Linearity as an Integration Axiom

Showing its independence from the previous axioms

This note is part of the story of sketching out an axiomatic understanding of integration. Recall the original question: do the following axioms uniquely determine the value of $\int_{I}f$ , when $f$ is integrable?

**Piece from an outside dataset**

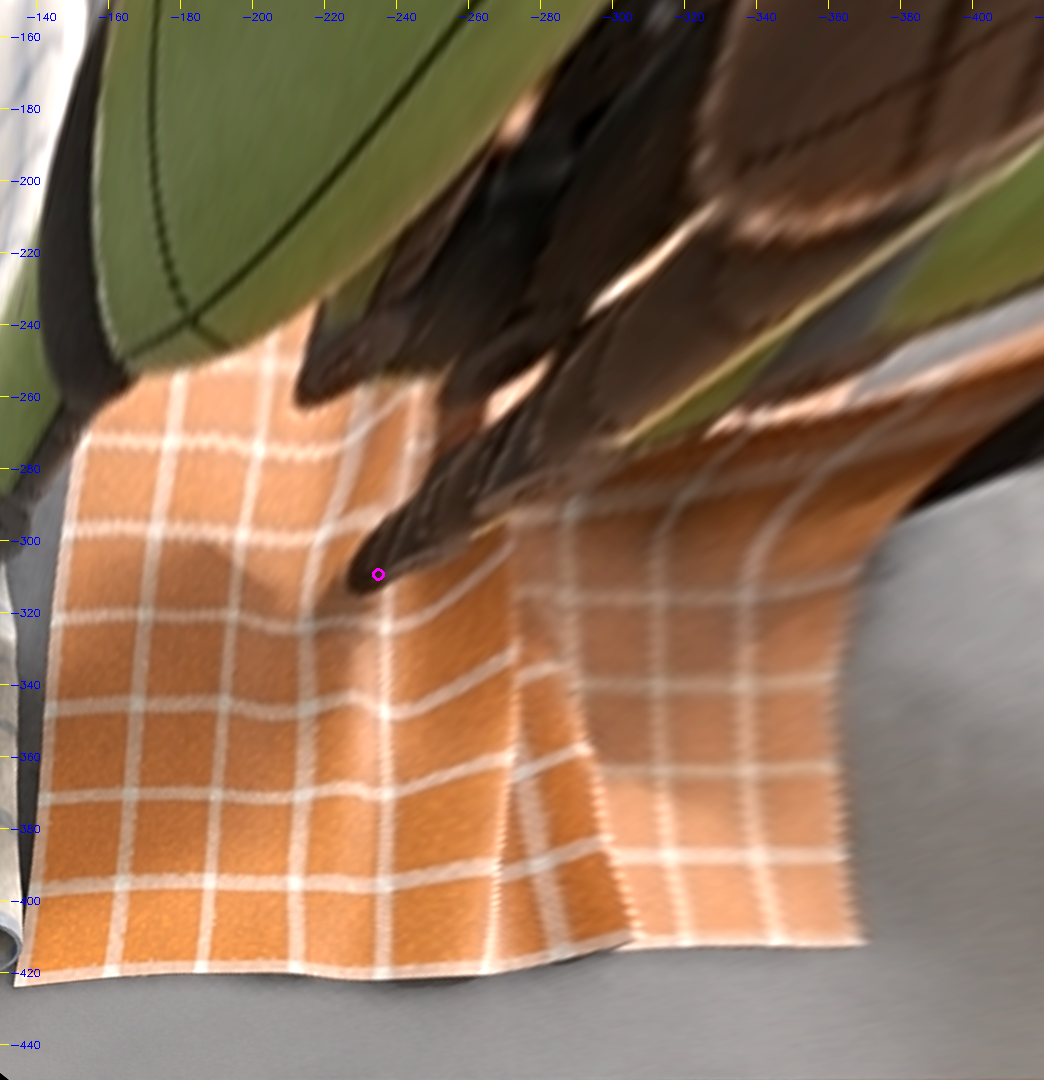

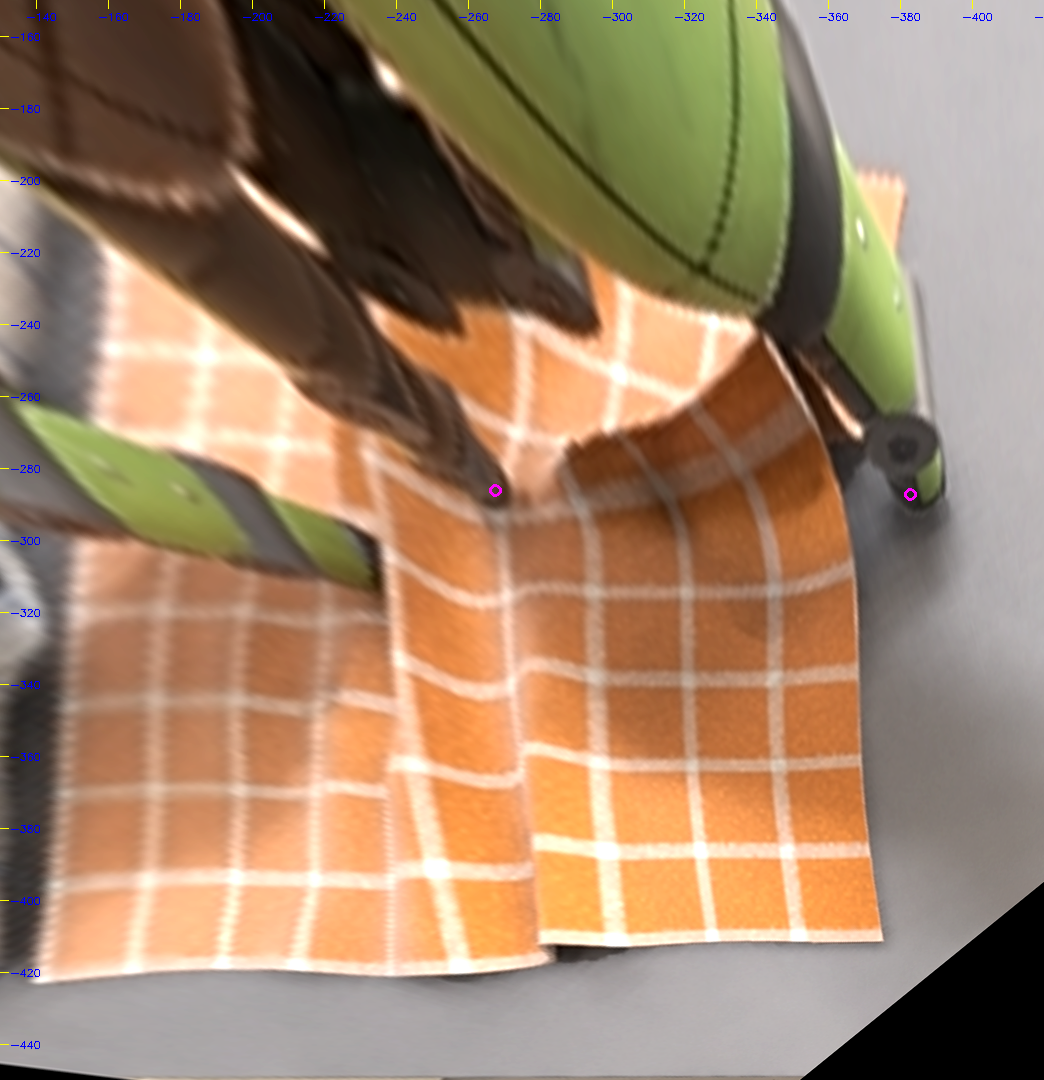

Rectangle Areas: If $k\in\RR$ then $f(x)=k$ is an element of $\mathcal{I}([a,b])$ for any interval $[a,b]$ and $\int_{[a,b]}k = k(b-a).$
Comparison: If $f,g\in \mathcal{I}([a,b])$ and $f(x)\leq g(x)$ for all $x\in[a,b]$ then $\int_{[a,b]}f\leq\int_{[a,b]}g$
Subdivision: If $[a,b]$ is an interval and $c\in[a,b]$ , then $f\in\mathcal{I}([a,b])$ if and only if $f\in\mathcal{I}([a,c])$ and $f\in\mathcal{I}([c,b])$ . Furthermore, in this case their values are related by $\int_{[a,b]}f = \int_{[a,c]}f +\int_{[c,b]}f$

This was proven false by finding a specific counterexample: the upper and lower Darboux integrals satisfy these axioms, but disagree on what to assign the characteristic function of the rationals. The purpose of this note is to propose a strengthening of these axioms, which eliminates this counterexample.

Linearity

An integral is linear if for every $f,g$ which are integrable on an interval $I$ , and every pair $c,k\in\mathbb{R}$ of constants, we have $cf+kg$ is also integrable on $I$ , and $\int_{I} (cf+kg)=c\int_I f +k\int_I g$

While this property is familiar from our standard theories of integration, it is not implied by these axioms:

Linearity is independent of the three initial axioms.

It is a standard exercise in real analysis to prove from the construction, that the Darboux integral is linear. Thus there are models of the axioms which are linear. But consider the upper Darboux integral used in this construction. Taken alone this also satisfies the three axioms above, but it fails linearity, as we can check using the characteristic function of the rationals $\chi_\mathbb{Q}$ .

This note proposes adding linearity as an additional axiom. It gives some brief observations on how one could reformulate the problem within this stronger axiomatic framework, and then proposes a logically equivalent (but simpler looking) collection of axioms, where the original first 2 axioms are slightly simplified using the assumption of linearity.

Reformulating the Problem

Simplifying the Axioms

Potential Integration Axioms

An integral on $\RR$ is a choice of set of functions $\mathcal{I}(J)$ for each closed interval $J$ together with a real valued map $\int_J\colon\mathcal{I}(J)\to\RR$ satisfying the following axioms:

Normalization: The function $1$ is integrable on any interval $I$ , and returns the length of the interval: $\int_I 1 = |I|$
Nonnegativity: If $f$ is integrable on $I$ and $f\geq 0$ then $\int_I f\geq 0$ .
Subdivision: If $[a,b]$ is an interval and $c\in[a,b]$ , then $f$ is integrable on $[a,b]$ if and only if its integrable on $[a,c]$ and $[c,b]$ . Furthermore, in this case $\int_{[a,b]}f = \int_{[a,c]}f +\int_{[c,b]}f$
Linearity: If $f,g$ are integrable on $I$ then so is $cf+kg$ for any $c,k\in\mathbb{R}$ and $\int_{I}(cf+kg)=c\int_I f+k\int_I g$

Weakening The Rectangle Axiom

If an integral is linear and satisfies $\int_{[a,b]}1 = b-a$ then it satisfies the rectangle axiom.

Let $k$ be any constant. Then since $1$ is integrable on $[a,b]$ so is $k\cdot 1 = k$ and its value is $\int_{[a,b]}k =k\int_{[a,b]}1=k(b-a)$

In fact, we could weaken it further using subdivision: its enough to assume that for any $a$ we have that $1$ is integrable on $[a,0]$ or $[0,a]$ (depending on if $a$ is positive or negative), and that $\int_{[a,0]}1=|a|\hspace{1cm}\int_{[0,a]}1=a$ but this is more clunky, (not simpler!) so we don’t bother.

Weakening the Comparison Axiom

If an integral is linear and for any integrable $f$ with $f\geq 0$ we have $\int_I f\geq 0$ , then it satisfies the comparison axiom.

Thus, we’ve proven what was claimed: the original axioms + linearity and the collection of 4 aixoms stated in the theorem above are logically equivalent, and strictly stronger than the original three alone.